House passes bill cutting aid to PA over funding of terrorists

Rep.Ed Royce (C) and Rep. Eliot Engel. (AP/J. Scott Applewhite)

The House passed the Taylor Force Act with bipartisan support, cutting all funding to the Palestinian Authority until it stops financially rewarding terrorists. 

By: AP and World Israel News Staff

The House easily approved legislation Tuesday that would restrict financial aid that directly benefits the Palestinian Authority (PA) until it takes credible steps to end what lawmakers say is a practice of rewarding Palestinians who kill Americans and Israelis.

The legislation reflects bipartisan outrage over what members of Congress have called a “pay to slay” program endorsed by the PA.

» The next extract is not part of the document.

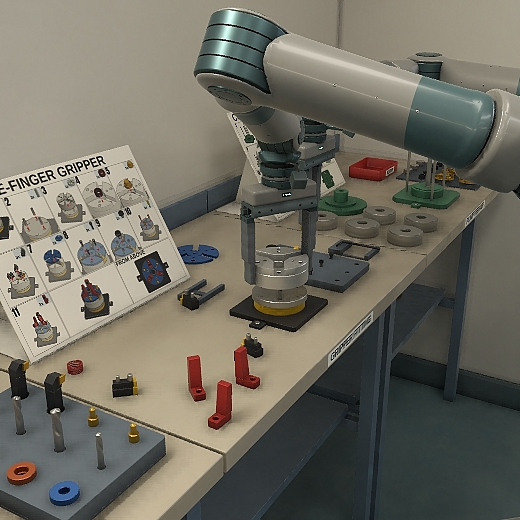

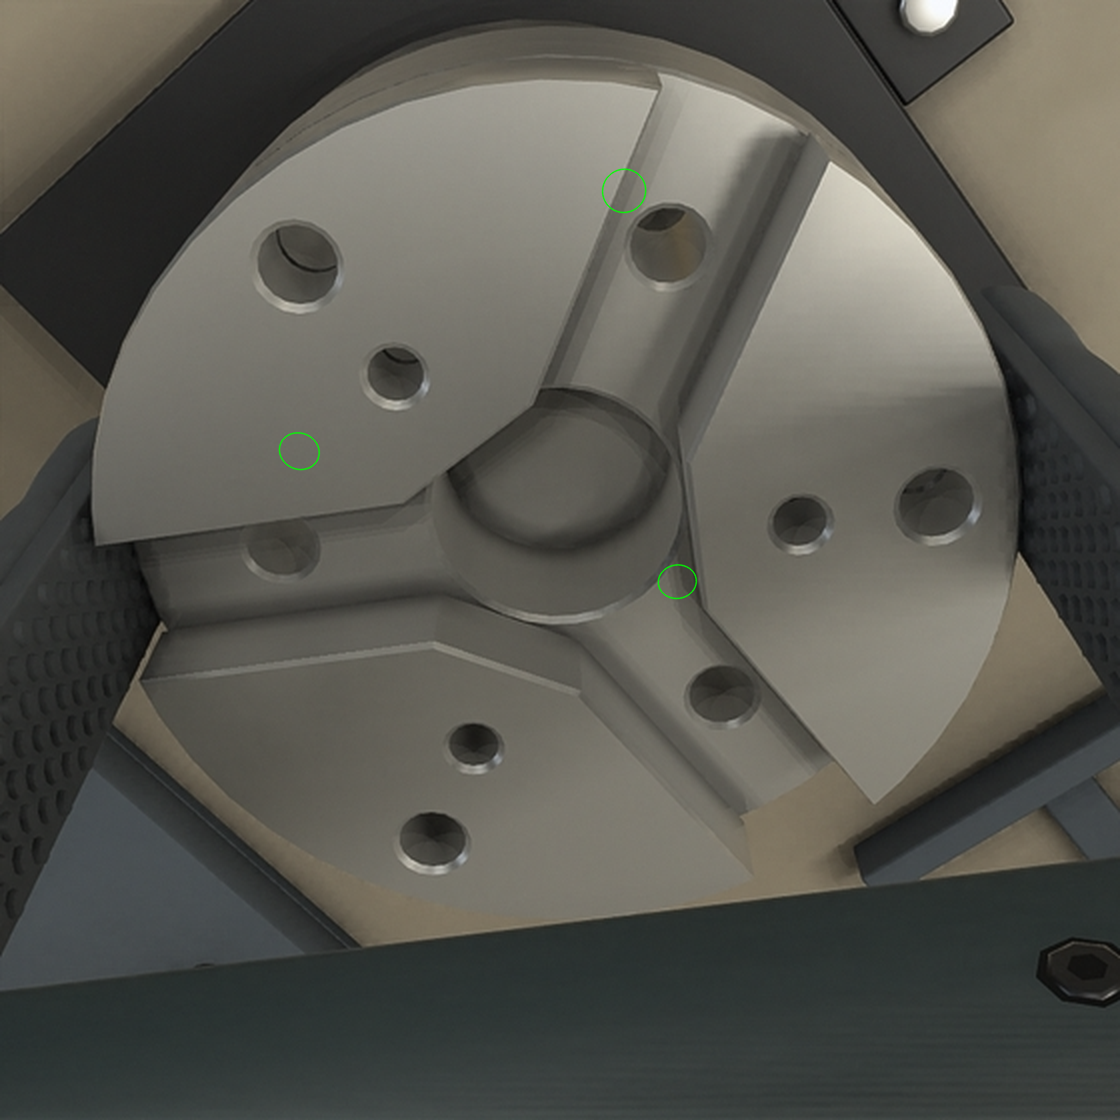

Rep. Ed Royce (R-CA), the House Foreign Affairs Committee chairman, said the program “incentivizes terrorism.”

“This perverse pay-to-slay system uses a sliding scale: the longer the jail sentence, the greater the reward,” Royce said. “The highest payments go to those serving life sentences – to those who prove most brutal.”

The committee’s top Democrat, Rep. Eliot Engel of New York, said the so-called martyr payments are “downright disgusting” and undermine the potential for a two-state solution to the Israeli-Palestinian conflict.

The legislation is named after American war veteran Taylor Force, who was stabbed to death in a Palestinian terror attack that left 10 others wounded in Jaffa last in March 2016. Force, 29, served tours of duty in the US Army in Iraq and Afghanistan and was a graduate of the prestigious West Point Military Academy. He was in Israel as part of a Vanderbilt University trip.

“He was a young man with big dreams and loads of potential,” Royce said.

Palestinian officials claim the payments are meant for welfare, but this claim has been debunked. Real welfare subsidies are in fact part of a separate budget.

The US government financially supports the Palestinians in a variety of ways, including paying certain debts held by the PA and underwriting programs for which the PA would otherwise be responsible, according to the House legislation.

The bill states US money may only be made available if the State Department certifies the Palestinians are serious about ending “acts of violence against Israeli citizens and United States citizens that are perpetrated or materially assisted by individuals under their jurisdictional control.”

The PA is also required to revoke any laws or regulations authorizing the payments to terrorists or their families and must publicly condemn the acts of violence, according to the bill. Under PA law, the more heinous the act of terror committed, the greater the reward.

The Senate Foreign Relations Committee passed a separate version of the Taylor Force bill in early August.